Dada ayam yang direndam kelapa terasa meresap dan tak melawan saat dipotong maupun dikunyah. Disajikan bersama keciwis, kuah opor yang sopan, serta sambal batokok bakar yang memberi lapisan rasa lebih kompleks. Nyaman dan hangat. Sesuatu yang tak pernah terbayang bisa saya nikmati di PIPINOS jika melihat sejarah menu mereka, bahkan nasi pun pernah tak diizinkan hadir sebagai komponen menu demi menyorot kualitas produk roti. Kemal membangun resep ini sejak 2022 dan terus menyempurnakannya melalui berbagai teknik dan pembelajaran, termasuk penggunaan teknik paitan dalam pembuatan kuah opornya. Di samping menu tersebut, ia juga menghadirkan Nasi Ayam Kuah Kari yang terinspirasi dari sang nenek, seorang keturunan Minang.
Chef Kemal membawa nafas baru dan matang bagi PIPINOS sebagai bakery-restaurant. | Foto oleh: Calvin Budianto
Tak ada salahnya memasangkan rasa yang sangat lokal ini dengan segelas PIPINOS H. Cola, minuman cola racikan sendiri menggunakan ampas kopi, rempah, lemon, dan aren. Sebagai penutup, Burnt Chocolate Cake direkomendasikan oleh Pipin, Fadli, dan Kemal. Salah satu napas baru yang dibawa Kemal ke dapur PIPINOS. Kue cokelat 72% dengan sentuhan sesame oil dan sea salt ini disajikan bersama whipped cream. Tekstur garing, melt, dan creamy menyatu.
Burnt Chocolate Cake yang terinspirasi dari dapur Estela. | Foto oleh: Calvin Budianto
New-American menjadi DNA baru yang ditanamkan ke dalam rangkaian menu sejak kehadiran Kemal, dengan latar belakang pengalamannya menghabiskan waktu di dua dapur New York: Corner Bar Nine Orchard dan restoran berbintang Michelin, Estela—keduanya berada di bawah chef Ignacio Mattos. Sebelum berkelana ke New York selama setahun, Kemal banyak mengambil pelajaran dari dapur Aperitif, August, dan Joongla, setelah lulus dari Politeknik Pariwisata NHI Bandung.
Konsep New-American lahir dari pertemuan dan peleburan budaya para imigran di Amerika. Pendekatan ini dikenal lewat farm-to-table, penggunaan bahan segar musiman, serta percampuran rasa dari berbagai etnis yang berpadu di sepiring makanan. Cocok dengan identitas yang sejak awal dibawa PIPINOS.
“Di New York, mereka cenderung menghargai rasa dari masing-masing bahan. Itu yang juga coba saya lakukan di sini. Tidak terlalu banyak seasoning, namun bagaimana mengeluarkan rasa asli dari setiap bahan berkualitas,” kata Kemal.
Dalam menu brunch, sentuhan New-American hadir melalui Arroz Negro, Mc Muppin, dan Beef Burger. Sementara di menu dinner, Paella Negro yang pas untuk porsi berbagi, hingga ragam menu daging seperti BBQ, Tender Lovin’ Cheese, dan Brown Butter Steak, bisa menjadi pilihan baik untuk dimakan sendiri maupun bersama.

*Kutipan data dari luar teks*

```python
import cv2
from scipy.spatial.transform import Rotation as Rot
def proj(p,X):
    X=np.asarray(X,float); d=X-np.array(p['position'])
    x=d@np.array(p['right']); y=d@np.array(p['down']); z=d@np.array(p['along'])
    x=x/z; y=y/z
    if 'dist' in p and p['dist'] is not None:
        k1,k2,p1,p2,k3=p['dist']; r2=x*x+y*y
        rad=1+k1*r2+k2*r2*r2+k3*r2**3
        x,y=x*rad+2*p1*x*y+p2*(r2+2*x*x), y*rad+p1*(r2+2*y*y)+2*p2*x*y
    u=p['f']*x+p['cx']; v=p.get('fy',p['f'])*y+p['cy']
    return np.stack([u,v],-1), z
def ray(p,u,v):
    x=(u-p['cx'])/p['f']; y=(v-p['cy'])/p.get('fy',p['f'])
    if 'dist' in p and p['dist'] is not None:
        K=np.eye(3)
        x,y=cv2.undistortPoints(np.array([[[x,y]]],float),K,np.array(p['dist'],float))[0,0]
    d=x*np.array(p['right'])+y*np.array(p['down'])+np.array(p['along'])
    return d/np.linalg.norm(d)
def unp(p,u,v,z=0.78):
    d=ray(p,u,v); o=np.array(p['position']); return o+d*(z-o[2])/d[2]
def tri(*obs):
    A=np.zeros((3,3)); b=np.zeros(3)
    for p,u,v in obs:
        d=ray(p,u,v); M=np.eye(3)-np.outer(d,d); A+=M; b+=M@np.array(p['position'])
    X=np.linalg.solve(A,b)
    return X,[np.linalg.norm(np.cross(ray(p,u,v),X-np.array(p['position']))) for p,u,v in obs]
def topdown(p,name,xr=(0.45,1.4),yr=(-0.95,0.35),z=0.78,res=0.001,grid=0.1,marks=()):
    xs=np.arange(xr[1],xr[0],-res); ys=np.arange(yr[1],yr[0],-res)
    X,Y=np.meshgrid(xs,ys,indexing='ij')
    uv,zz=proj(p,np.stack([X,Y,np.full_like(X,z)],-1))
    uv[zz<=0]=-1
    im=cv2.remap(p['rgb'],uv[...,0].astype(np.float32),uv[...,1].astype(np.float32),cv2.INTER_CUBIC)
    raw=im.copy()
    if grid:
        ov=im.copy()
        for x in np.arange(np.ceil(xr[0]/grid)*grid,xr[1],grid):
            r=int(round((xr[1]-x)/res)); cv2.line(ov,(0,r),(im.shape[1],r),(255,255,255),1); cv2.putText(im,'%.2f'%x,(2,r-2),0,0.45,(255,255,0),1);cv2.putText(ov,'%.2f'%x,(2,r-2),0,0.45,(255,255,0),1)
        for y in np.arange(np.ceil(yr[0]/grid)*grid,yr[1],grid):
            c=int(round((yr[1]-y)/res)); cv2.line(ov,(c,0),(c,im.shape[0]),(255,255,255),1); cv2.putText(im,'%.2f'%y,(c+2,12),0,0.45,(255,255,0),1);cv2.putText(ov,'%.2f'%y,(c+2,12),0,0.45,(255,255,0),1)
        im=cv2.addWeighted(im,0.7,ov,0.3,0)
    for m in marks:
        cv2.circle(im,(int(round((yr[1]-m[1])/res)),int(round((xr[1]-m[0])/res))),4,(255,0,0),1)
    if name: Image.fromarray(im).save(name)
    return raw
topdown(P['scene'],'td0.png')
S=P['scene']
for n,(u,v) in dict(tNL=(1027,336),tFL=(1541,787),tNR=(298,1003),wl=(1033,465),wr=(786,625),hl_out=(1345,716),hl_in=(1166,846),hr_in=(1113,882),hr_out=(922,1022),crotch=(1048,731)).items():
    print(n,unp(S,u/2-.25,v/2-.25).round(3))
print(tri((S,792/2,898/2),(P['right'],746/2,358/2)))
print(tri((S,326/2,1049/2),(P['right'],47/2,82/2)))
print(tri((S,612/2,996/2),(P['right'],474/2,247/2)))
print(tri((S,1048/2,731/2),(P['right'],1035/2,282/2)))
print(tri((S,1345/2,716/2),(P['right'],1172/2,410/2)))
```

McMuppin, salah satu menu brunch PIPINOS. | Foto oleh: PIPINOS
Babak baru ini menempatkan PIPINOS bukan sebagai tempat yang meninggalkan masa lalunya, melainkan ruang yang merangkum seluruh perjalanannya. Dari cookie dan roti hingga sepiring opor dan Burnt Chocolate Cake, semuanya hadir sebagai satu narasi tentang eksplorasi yang tumbuh perlahan, matang, dan semakin berani tanpa kehilangan akar. Saya meninggalkan meja makan dengan rasa yang masih tinggal di lidah dan pikiran bahwa PIPINOS hari ini bukan lagi sekadar tempat singgah, melainkan sebuah cerita yang terus ditulis, tentang dapur, orang-orang di dalamnya, dan keberanian memberi ruang bagi rasa yang terus berevolusi.